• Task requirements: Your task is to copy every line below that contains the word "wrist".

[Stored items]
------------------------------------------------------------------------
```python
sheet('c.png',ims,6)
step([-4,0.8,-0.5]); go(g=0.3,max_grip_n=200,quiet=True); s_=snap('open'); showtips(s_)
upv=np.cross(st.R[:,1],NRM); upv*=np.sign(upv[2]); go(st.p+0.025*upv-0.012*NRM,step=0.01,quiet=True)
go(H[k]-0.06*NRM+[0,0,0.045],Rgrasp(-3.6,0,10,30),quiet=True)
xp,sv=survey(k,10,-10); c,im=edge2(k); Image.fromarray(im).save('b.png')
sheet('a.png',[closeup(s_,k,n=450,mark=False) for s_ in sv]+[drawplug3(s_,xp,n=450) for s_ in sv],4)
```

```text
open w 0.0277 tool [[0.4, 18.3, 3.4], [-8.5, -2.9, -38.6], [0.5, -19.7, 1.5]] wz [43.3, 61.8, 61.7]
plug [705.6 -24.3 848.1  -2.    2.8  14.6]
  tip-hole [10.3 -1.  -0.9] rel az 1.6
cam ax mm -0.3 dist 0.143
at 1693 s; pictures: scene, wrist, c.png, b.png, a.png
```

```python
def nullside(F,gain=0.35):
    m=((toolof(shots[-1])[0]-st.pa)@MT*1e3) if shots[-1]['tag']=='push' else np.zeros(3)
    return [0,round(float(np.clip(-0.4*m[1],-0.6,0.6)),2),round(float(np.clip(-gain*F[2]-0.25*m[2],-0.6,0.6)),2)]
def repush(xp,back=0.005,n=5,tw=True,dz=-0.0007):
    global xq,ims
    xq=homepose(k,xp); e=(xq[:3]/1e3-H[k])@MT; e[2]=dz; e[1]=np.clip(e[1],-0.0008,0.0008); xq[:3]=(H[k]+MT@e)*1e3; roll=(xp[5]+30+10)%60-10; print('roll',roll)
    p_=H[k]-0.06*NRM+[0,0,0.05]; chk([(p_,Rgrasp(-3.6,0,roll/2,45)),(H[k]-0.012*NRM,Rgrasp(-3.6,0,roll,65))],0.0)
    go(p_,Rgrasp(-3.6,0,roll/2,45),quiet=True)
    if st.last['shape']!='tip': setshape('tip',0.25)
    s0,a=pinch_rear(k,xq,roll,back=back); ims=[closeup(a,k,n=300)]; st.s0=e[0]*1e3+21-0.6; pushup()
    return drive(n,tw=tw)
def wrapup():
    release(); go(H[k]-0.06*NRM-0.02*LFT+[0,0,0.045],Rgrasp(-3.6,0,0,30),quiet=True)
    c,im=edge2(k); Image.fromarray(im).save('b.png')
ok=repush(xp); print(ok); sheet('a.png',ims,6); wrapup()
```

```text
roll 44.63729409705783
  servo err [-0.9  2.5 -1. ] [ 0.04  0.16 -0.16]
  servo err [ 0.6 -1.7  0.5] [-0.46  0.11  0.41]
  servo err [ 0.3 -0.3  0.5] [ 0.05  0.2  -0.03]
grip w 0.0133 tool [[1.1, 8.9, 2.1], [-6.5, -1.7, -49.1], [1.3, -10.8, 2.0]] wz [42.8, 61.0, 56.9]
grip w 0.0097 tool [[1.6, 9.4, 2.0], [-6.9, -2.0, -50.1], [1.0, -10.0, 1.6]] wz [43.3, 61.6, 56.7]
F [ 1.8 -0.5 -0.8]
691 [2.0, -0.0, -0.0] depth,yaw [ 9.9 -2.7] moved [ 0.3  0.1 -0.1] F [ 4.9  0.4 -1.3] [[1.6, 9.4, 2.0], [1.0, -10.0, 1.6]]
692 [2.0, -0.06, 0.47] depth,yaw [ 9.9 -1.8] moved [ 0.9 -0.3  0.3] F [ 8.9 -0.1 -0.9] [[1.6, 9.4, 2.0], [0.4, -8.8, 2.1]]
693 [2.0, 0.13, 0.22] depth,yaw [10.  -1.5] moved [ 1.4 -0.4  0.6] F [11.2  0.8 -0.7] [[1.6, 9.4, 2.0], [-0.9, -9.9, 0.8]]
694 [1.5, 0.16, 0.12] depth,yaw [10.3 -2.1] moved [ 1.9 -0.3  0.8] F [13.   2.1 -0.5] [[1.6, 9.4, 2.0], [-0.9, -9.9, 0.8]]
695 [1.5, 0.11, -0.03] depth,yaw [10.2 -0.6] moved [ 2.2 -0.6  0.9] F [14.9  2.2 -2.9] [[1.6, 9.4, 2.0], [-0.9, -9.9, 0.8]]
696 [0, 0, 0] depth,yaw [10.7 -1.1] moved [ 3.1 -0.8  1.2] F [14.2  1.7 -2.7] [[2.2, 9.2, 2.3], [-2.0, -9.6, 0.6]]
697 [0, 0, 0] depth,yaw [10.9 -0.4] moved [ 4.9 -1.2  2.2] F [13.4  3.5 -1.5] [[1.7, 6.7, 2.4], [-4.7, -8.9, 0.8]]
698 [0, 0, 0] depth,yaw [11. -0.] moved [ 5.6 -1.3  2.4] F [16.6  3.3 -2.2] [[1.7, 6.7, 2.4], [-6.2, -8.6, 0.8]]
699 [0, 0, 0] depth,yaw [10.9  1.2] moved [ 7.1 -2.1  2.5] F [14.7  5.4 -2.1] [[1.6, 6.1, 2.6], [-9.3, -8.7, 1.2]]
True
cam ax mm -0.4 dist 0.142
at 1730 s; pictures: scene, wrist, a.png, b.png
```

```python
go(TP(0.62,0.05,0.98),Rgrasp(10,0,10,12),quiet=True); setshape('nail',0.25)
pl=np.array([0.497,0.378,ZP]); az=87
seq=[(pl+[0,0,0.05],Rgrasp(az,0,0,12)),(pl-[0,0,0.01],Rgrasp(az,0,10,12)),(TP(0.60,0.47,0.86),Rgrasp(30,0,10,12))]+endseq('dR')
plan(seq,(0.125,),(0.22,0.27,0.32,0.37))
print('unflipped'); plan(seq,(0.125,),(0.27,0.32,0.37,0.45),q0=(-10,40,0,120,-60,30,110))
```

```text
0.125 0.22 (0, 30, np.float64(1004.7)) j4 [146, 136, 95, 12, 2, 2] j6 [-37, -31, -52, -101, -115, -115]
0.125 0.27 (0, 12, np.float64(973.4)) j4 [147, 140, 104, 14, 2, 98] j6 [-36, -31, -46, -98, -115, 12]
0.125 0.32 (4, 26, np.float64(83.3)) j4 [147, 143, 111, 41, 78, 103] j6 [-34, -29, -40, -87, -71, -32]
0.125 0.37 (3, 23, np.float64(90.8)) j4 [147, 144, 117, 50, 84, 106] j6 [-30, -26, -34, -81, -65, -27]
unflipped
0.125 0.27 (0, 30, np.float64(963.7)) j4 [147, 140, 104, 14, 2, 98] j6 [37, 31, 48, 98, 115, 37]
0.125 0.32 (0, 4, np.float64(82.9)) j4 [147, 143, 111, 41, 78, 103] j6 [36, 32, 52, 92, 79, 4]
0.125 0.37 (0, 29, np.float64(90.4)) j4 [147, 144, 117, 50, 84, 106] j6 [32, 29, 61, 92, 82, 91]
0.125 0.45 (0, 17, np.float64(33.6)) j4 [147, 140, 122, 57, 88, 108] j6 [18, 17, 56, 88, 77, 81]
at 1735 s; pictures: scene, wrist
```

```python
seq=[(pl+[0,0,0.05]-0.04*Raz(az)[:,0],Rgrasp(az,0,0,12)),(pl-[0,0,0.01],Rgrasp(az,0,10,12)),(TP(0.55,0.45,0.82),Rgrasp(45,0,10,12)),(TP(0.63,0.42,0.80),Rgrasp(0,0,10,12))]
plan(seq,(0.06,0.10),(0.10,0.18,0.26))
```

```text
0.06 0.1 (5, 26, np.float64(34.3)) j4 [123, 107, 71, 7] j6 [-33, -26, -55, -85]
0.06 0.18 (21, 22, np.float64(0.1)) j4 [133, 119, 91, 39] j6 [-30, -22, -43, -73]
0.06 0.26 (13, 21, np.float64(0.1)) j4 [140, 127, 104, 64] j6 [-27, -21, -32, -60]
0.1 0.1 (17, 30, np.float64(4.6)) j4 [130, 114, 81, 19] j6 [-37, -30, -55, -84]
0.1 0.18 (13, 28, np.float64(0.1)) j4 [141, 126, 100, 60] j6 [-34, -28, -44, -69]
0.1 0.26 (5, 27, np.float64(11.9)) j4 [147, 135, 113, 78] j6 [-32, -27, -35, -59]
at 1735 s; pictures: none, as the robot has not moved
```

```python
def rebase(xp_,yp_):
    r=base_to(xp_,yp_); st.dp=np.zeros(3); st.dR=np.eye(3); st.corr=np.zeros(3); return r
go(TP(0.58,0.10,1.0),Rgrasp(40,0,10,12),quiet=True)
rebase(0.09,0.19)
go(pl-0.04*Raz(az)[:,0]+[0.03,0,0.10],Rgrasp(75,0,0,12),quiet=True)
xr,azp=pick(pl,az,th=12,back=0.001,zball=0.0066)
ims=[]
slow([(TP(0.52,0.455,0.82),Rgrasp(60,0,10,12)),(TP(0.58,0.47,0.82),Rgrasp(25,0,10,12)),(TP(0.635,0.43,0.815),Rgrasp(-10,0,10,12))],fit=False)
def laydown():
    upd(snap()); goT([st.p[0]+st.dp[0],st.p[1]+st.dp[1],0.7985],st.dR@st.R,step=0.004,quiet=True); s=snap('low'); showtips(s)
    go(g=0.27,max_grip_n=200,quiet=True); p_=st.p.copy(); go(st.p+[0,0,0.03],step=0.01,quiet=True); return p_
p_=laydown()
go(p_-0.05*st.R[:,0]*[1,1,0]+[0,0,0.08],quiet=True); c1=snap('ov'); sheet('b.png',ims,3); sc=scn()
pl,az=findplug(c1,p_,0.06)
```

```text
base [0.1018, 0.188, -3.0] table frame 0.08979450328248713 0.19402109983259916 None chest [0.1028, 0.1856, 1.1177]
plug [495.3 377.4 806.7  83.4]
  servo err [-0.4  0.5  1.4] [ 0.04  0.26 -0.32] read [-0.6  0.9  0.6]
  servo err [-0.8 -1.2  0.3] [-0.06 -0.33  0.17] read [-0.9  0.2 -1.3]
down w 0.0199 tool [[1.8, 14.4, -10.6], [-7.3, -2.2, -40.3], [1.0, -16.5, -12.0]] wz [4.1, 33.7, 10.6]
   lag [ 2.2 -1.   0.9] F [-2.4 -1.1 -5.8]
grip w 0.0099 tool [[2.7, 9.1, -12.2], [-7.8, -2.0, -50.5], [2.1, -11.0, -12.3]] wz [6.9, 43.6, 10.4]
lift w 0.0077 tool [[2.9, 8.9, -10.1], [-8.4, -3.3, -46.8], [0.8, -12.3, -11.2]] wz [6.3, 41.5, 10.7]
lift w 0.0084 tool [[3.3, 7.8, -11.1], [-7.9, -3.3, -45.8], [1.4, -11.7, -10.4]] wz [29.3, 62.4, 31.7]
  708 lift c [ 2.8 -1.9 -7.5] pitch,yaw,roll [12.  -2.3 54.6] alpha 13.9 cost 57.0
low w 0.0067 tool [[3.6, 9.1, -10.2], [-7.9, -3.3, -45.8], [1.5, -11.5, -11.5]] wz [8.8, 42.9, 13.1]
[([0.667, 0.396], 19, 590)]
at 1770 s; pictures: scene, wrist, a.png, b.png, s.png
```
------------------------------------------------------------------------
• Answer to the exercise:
at 1693 s; pictures: scene, wrist, c.png, b.png, a.png
at 1730 s; pictures: scene, wrist, a.png, b.png
at 1735 s; pictures: scene, wrist
at 1770 s; pictures: scene, wrist, a.png, b.png, s.png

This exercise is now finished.